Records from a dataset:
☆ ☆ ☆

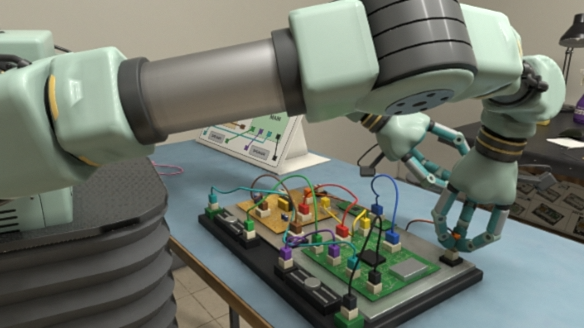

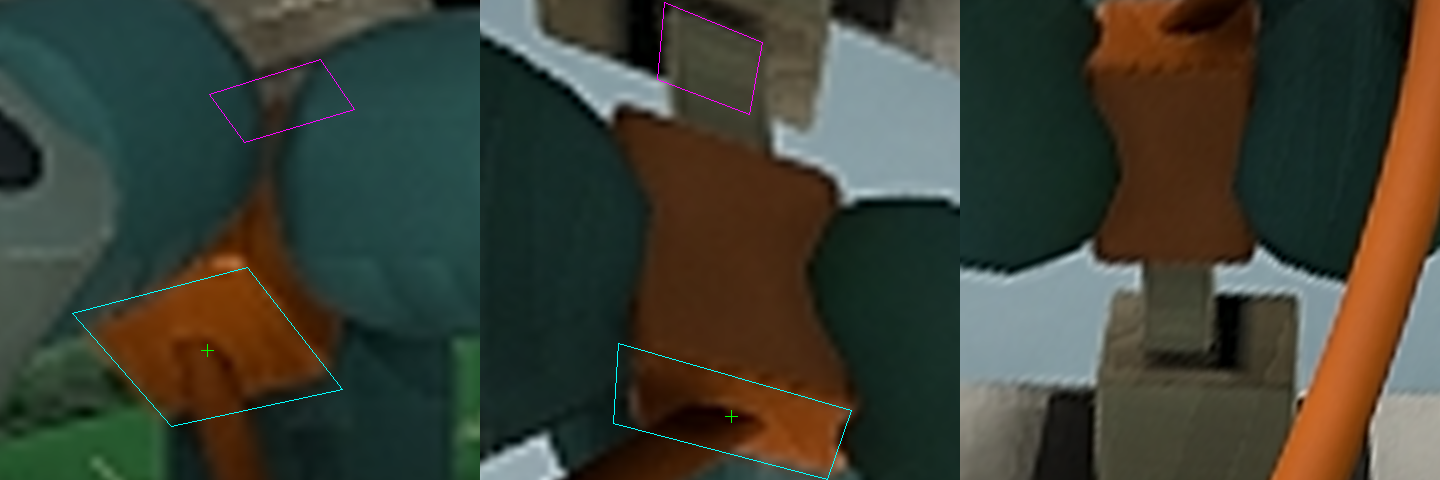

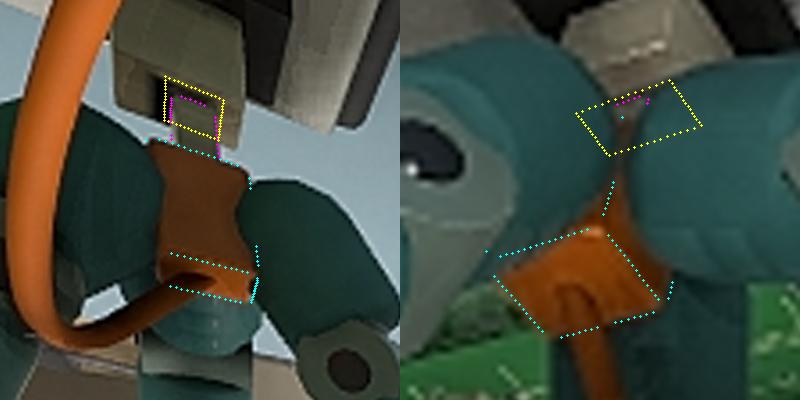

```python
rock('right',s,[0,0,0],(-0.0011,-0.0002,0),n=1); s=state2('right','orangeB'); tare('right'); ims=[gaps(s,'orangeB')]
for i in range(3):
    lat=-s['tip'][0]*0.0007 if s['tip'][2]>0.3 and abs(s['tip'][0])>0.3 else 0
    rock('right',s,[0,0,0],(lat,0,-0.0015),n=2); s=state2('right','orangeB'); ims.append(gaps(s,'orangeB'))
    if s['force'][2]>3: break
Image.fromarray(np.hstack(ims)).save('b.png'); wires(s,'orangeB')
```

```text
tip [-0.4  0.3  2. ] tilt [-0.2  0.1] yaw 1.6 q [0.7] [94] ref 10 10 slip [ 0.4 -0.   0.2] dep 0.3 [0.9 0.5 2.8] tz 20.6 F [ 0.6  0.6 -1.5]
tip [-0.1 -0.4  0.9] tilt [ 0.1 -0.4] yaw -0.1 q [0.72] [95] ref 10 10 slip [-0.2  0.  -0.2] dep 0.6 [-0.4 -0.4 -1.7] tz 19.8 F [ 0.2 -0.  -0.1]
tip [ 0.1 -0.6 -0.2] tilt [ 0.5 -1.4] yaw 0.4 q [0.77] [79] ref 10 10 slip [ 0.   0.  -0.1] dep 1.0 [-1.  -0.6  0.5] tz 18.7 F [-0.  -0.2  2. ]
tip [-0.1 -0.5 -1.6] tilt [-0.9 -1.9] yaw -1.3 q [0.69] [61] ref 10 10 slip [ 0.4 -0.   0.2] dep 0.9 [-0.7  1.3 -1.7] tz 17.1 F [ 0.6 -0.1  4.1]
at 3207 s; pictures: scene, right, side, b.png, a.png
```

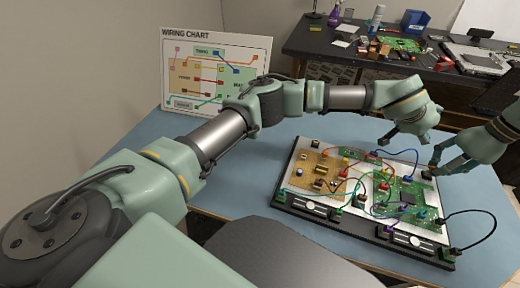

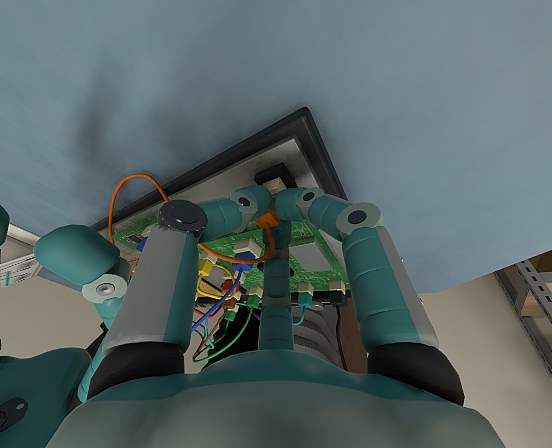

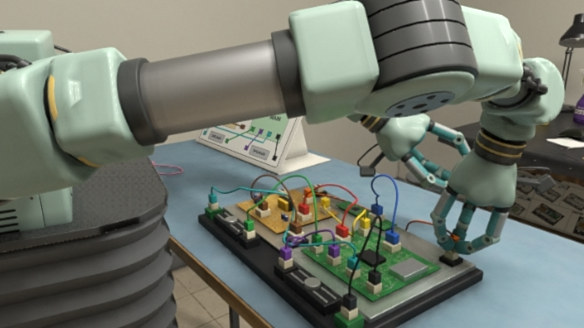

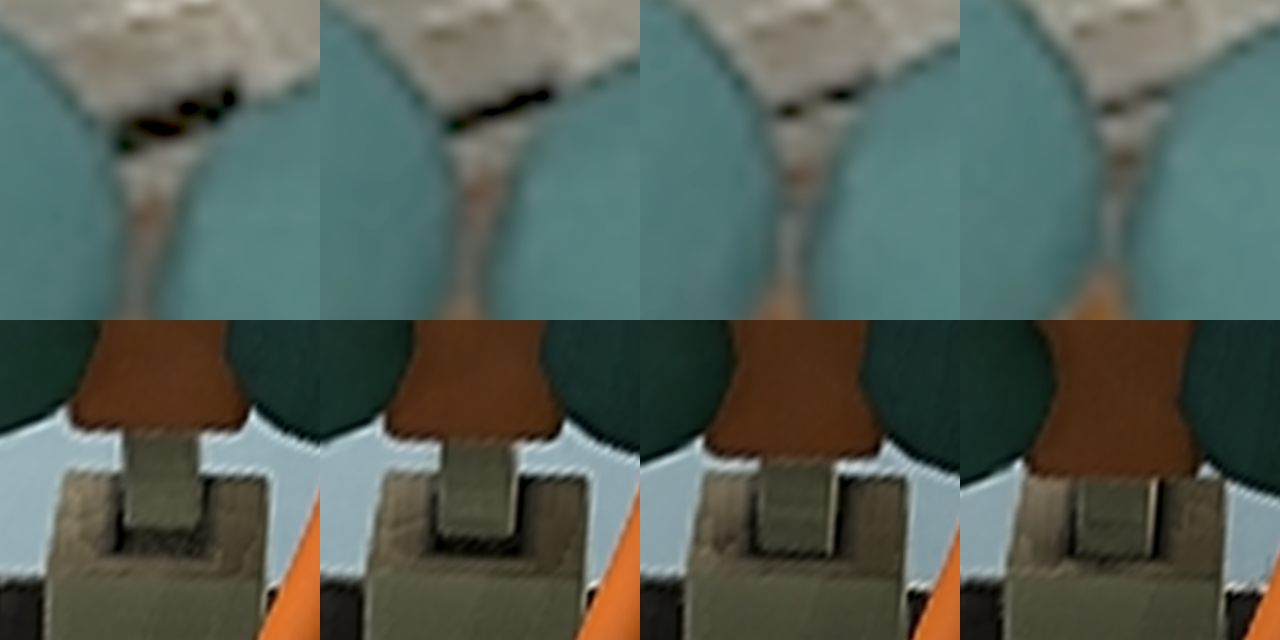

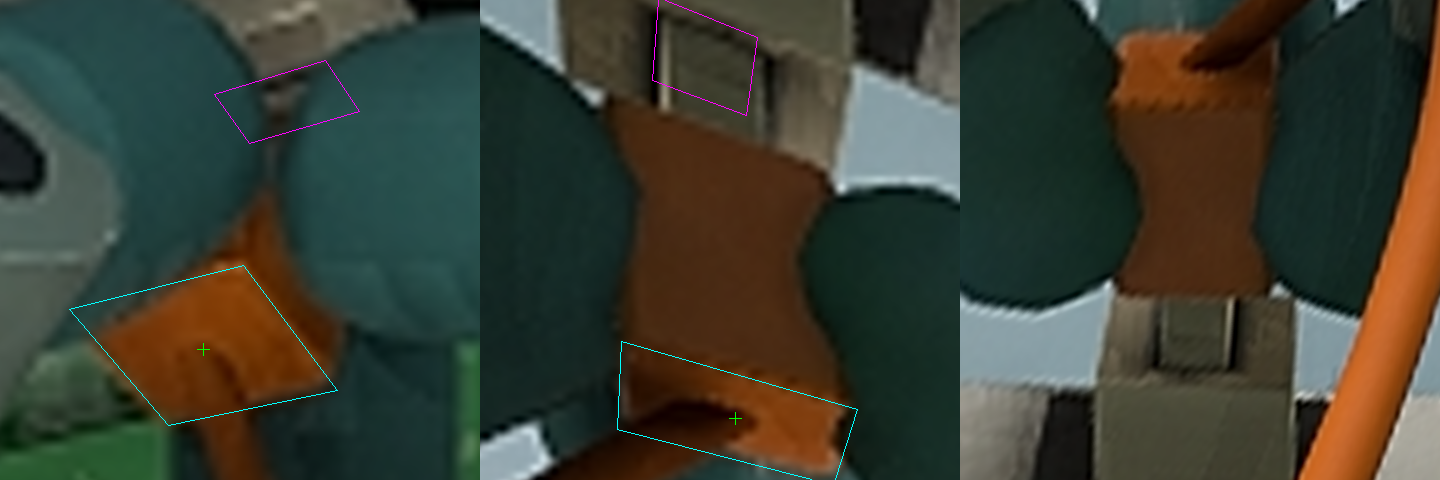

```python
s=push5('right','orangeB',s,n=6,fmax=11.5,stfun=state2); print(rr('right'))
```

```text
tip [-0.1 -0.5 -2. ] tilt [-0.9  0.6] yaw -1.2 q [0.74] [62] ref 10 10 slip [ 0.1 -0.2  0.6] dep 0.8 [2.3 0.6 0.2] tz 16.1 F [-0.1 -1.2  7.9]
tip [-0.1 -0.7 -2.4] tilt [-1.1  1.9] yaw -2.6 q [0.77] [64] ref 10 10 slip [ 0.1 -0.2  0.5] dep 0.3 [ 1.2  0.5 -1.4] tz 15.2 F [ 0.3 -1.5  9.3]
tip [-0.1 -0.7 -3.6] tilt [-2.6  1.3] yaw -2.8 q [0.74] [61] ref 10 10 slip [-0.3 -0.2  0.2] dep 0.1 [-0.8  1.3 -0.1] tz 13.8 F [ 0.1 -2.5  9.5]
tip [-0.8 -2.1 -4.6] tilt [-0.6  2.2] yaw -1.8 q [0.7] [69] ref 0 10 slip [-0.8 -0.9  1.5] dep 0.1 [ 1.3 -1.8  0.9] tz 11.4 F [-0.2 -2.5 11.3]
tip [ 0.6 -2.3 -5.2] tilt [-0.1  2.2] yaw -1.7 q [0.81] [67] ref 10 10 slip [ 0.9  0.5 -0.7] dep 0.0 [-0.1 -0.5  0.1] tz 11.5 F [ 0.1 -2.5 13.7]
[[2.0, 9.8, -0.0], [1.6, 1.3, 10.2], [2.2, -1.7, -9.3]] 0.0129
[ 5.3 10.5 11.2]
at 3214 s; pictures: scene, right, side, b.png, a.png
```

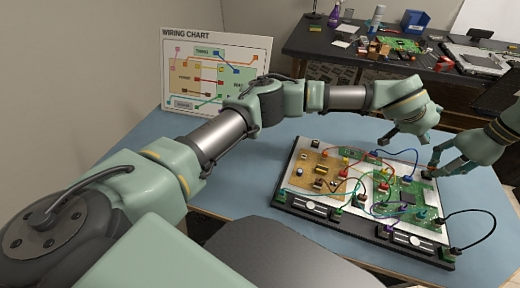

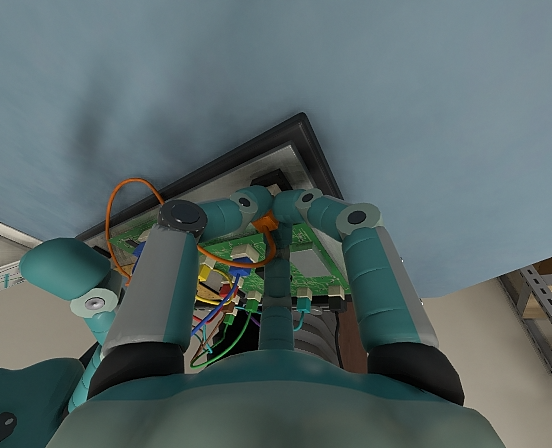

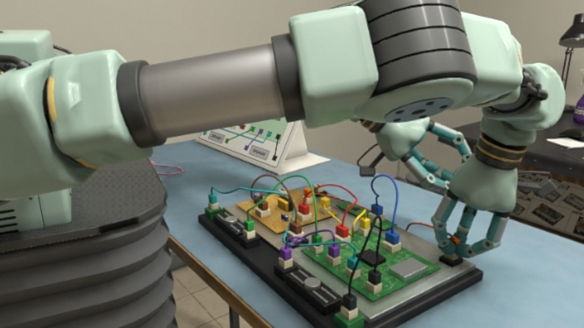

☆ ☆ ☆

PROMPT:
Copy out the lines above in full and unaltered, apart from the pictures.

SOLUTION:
```python
rock('right',s,[0,0,0],(-0.0011,-0.0002,0),n=1); s=state2('right','orangeB'); tare('right'); ims=[gaps(s,'orangeB')]
for i in range(3):
    lat=-s['tip'][0]*0.0007 if s['tip'][2]>0.3 and abs(s['tip'][0])>0.3 else 0
    rock('right',s,[0,0,0],(lat,0,-0.0015),n=2); s=state2('right','orangeB'); ims.append(gaps(s,'orangeB'))
    if s['force'][2]>3: break
Image.fromarray(np.hstack(ims)).save('b.png'); wires(s,'orangeB')
```

```text
tip [-0.4  0.3  2. ] tilt [-0.2  0.1] yaw 1.6 q [0.7] [94] ref 10 10 slip [ 0.4 -0.   0.2] dep 0.3 [0.9 0.5 2.8] tz 20.6 F [ 0.6  0.6 -1.5]
tip [-0.1 -0.4  0.9] tilt [ 0.1 -0.4] yaw -0.1 q [0.72] [95] ref 10 10 slip [-0.2  0.  -0.2] dep 0.6 [-0.4 -0.4 -1.7] tz 19.8 F [ 0.2 -0.  -0.1]
tip [ 0.1 -0.6 -0.2] tilt [ 0.5 -1.4] yaw 0.4 q [0.77] [79] ref 10 10 slip [ 0.   0.  -0.1] dep 1.0 [-1.  -0.6  0.5] tz 18.7 F [-0.  -0.2  2. ]
tip [-0.1 -0.5 -1.6] tilt [-0.9 -1.9] yaw -1.3 q [0.69] [61] ref 10 10 slip [ 0.4 -0.   0.2] dep 0.9 [-0.7  1.3 -1.7] tz 17.1 F [ 0.6 -0.1  4.1]
at 3207 s; pictures: scene, right, side, b.png, a.png
```






```python
s=push5('right','orangeB',s,n=6,fmax=11.5,stfun=state2); print(rr('right'))
```

```text
tip [-0.1 -0.5 -2. ] tilt [-0.9  0.6] yaw -1.2 q [0.74] [62] ref 10 10 slip [ 0.1 -0.2  0.6] dep 0.8 [2.3 0.6 0.2] tz 16.1 F [-0.1 -1.2  7.9]
tip [-0.1 -0.7 -2.4] tilt [-1.1  1.9] yaw -2.6 q [0.77] [64] ref 10 10 slip [ 0.1 -0.2  0.5] dep 0.3 [ 1.2  0.5 -1.4] tz 15.2 F [ 0.3 -1.5  9.3]
tip [-0.1 -0.7 -3.6] tilt [-2.6  1.3] yaw -2.8 q [0.74] [61] ref 10 10 slip [-0.3 -0.2  0.2] dep 0.1 [-0.8  1.3 -0.1] tz 13.8 F [ 0.1 -2.5  9.5]
tip [-0.8 -2.1 -4.6] tilt [-0.6  2.2] yaw -1.8 q [0.7] [69] ref 0 10 slip [-0.8 -0.9  1.5] dep 0.1 [ 1.3 -1.8  0.9] tz 11.4 F [-0.2 -2.5 11.3]
tip [ 0.6 -2.3 -5.2] tilt [-0.1  2.2] yaw -1.7 q [0.81] [67] ref 10 10 slip [ 0.9  0.5 -0.7] dep 0.0 [-0.1 -0.5  0.1] tz 11.5 F [ 0.1 -2.5 13.7]
[[2.0, 9.8, -0.0], [1.6, 1.3, 10.2], [2.2, -1.7, -9.3]] 0.0129
[ 5.3 10.5 11.2]
at 3214 s; pictures: scene, right, side, b.png, a.png
```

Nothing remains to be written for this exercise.